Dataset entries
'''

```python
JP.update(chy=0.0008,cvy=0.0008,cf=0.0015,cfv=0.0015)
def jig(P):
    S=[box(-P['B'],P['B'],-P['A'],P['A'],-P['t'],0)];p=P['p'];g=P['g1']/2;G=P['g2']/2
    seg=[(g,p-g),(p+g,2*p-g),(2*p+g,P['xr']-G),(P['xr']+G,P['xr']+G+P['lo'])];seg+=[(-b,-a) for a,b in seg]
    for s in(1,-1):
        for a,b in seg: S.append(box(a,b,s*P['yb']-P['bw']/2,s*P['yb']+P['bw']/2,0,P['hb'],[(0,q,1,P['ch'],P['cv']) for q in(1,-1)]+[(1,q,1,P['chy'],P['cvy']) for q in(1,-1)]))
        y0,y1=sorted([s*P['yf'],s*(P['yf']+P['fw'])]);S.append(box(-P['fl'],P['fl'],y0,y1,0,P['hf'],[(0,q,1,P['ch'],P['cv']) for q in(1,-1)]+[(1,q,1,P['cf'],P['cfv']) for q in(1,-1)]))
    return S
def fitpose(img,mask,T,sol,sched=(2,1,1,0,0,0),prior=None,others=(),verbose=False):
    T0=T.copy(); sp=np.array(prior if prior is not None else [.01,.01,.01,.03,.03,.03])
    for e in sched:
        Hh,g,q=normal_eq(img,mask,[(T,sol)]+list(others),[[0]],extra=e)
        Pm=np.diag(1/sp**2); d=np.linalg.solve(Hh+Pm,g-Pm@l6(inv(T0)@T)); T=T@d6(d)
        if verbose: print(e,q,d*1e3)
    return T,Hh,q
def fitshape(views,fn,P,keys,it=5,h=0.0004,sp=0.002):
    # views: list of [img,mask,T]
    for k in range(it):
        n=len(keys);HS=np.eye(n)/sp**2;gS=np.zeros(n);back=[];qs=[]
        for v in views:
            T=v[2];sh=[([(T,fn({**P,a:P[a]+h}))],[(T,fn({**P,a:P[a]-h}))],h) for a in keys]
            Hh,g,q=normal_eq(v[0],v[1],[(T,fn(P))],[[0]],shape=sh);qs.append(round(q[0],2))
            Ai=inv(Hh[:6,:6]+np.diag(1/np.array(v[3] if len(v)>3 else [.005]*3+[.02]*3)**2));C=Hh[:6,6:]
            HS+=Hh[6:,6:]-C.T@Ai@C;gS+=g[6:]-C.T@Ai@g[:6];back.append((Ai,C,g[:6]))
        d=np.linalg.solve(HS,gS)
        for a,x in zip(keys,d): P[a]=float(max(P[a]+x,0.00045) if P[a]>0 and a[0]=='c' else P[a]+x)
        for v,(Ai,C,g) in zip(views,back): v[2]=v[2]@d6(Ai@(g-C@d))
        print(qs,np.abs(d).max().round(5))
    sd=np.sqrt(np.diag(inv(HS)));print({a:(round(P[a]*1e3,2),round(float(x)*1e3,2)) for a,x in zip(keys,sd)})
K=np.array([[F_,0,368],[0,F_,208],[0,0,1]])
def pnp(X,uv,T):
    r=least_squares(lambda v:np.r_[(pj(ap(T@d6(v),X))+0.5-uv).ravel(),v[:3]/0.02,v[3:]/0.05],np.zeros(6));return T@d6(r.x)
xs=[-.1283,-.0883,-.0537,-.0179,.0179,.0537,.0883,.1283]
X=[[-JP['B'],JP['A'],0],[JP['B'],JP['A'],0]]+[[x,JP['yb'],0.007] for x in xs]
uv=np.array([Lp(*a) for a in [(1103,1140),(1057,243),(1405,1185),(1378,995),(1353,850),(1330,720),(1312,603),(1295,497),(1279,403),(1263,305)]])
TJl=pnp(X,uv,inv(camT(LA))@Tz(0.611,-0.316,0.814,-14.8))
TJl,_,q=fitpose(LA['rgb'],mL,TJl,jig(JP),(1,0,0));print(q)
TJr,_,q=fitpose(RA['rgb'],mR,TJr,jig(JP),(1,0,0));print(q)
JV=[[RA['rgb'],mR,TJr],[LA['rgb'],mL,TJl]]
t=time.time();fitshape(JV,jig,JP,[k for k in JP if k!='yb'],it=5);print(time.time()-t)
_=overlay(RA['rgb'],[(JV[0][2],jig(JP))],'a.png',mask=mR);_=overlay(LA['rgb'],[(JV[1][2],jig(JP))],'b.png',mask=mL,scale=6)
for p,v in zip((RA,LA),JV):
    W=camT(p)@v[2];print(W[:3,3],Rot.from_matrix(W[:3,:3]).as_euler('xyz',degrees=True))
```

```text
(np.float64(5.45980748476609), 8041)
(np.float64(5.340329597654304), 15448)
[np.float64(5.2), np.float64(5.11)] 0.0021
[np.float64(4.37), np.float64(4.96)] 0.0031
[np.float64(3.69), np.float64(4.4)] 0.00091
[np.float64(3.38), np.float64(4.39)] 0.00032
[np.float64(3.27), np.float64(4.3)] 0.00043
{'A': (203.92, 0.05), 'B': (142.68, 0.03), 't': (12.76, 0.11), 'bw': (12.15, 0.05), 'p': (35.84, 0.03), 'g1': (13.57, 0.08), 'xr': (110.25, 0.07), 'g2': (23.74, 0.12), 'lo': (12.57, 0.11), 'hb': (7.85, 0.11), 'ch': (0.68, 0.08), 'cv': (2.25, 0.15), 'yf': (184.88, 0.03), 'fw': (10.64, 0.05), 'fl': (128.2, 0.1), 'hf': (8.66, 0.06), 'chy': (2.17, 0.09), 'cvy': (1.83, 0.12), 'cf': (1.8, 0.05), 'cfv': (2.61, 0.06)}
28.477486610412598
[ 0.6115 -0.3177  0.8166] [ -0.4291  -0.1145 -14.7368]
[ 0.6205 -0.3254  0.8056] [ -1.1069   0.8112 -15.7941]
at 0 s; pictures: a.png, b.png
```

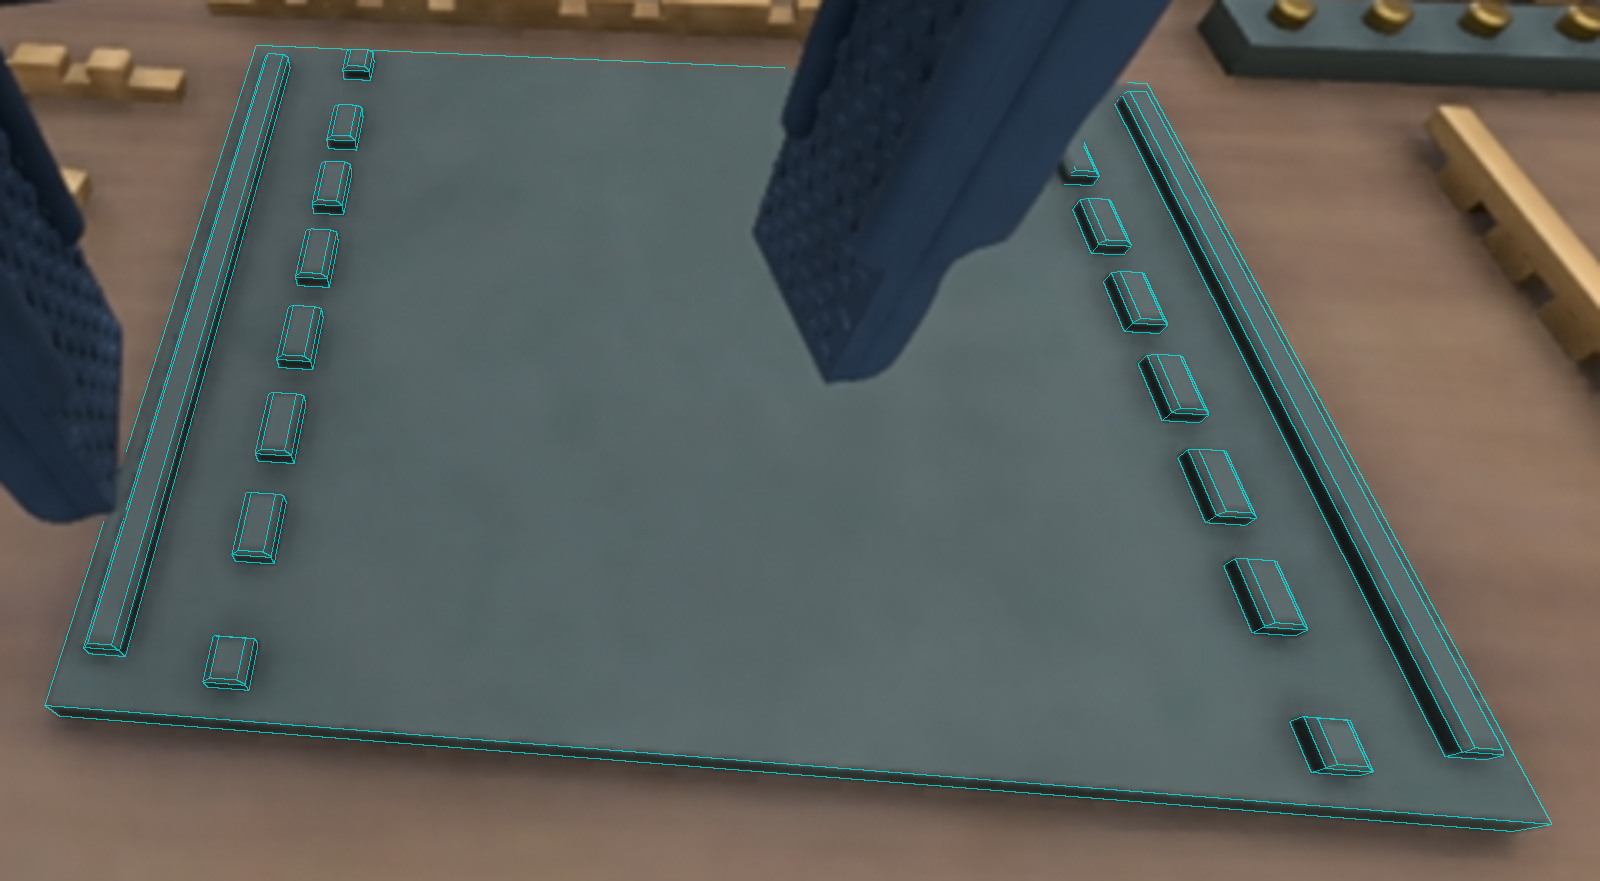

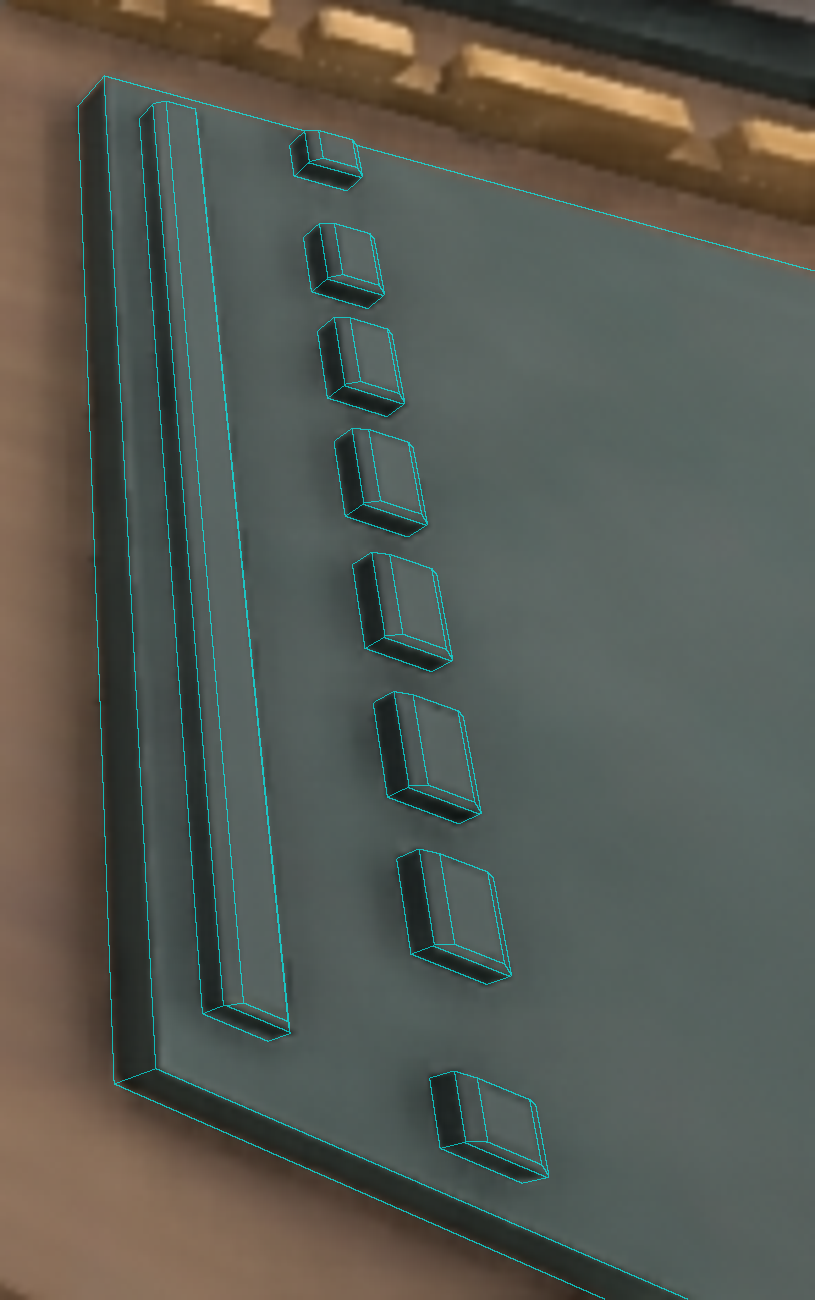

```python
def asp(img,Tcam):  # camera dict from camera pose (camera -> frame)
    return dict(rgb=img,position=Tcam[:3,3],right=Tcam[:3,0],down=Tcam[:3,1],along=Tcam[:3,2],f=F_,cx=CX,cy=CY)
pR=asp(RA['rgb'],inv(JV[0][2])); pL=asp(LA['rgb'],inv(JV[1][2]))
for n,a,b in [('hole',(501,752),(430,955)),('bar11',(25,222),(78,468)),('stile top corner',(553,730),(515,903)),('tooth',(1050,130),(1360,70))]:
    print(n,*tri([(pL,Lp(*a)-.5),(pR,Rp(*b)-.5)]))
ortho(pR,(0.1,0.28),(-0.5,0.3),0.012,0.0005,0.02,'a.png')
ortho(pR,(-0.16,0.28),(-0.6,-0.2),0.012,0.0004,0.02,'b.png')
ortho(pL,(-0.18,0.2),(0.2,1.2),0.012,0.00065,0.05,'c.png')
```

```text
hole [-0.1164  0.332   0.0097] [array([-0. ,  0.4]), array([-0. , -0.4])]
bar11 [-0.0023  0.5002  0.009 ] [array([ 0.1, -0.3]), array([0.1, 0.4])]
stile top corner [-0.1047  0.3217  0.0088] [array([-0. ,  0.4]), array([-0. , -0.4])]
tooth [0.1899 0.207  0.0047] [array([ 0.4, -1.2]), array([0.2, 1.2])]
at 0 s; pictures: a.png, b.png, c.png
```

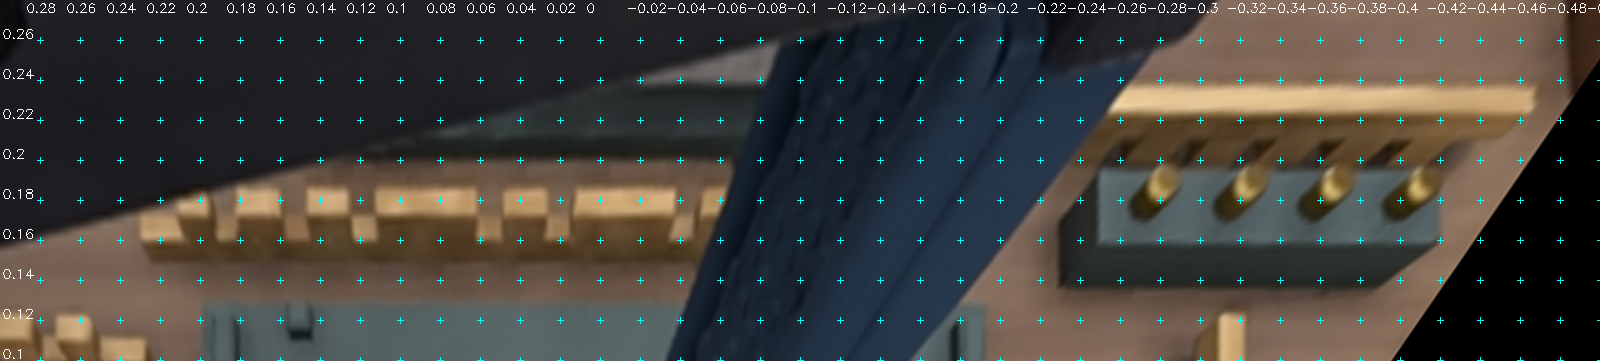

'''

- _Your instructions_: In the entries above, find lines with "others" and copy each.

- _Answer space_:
def fitpose(img,mask,T,sol,sched=(2,1,1,0,0,0),prior=None,others=(),verbose=False):
        Hh,g,q=normal_eq(img,mask,[(T,sol)]+list(others),[[0]],extra=e)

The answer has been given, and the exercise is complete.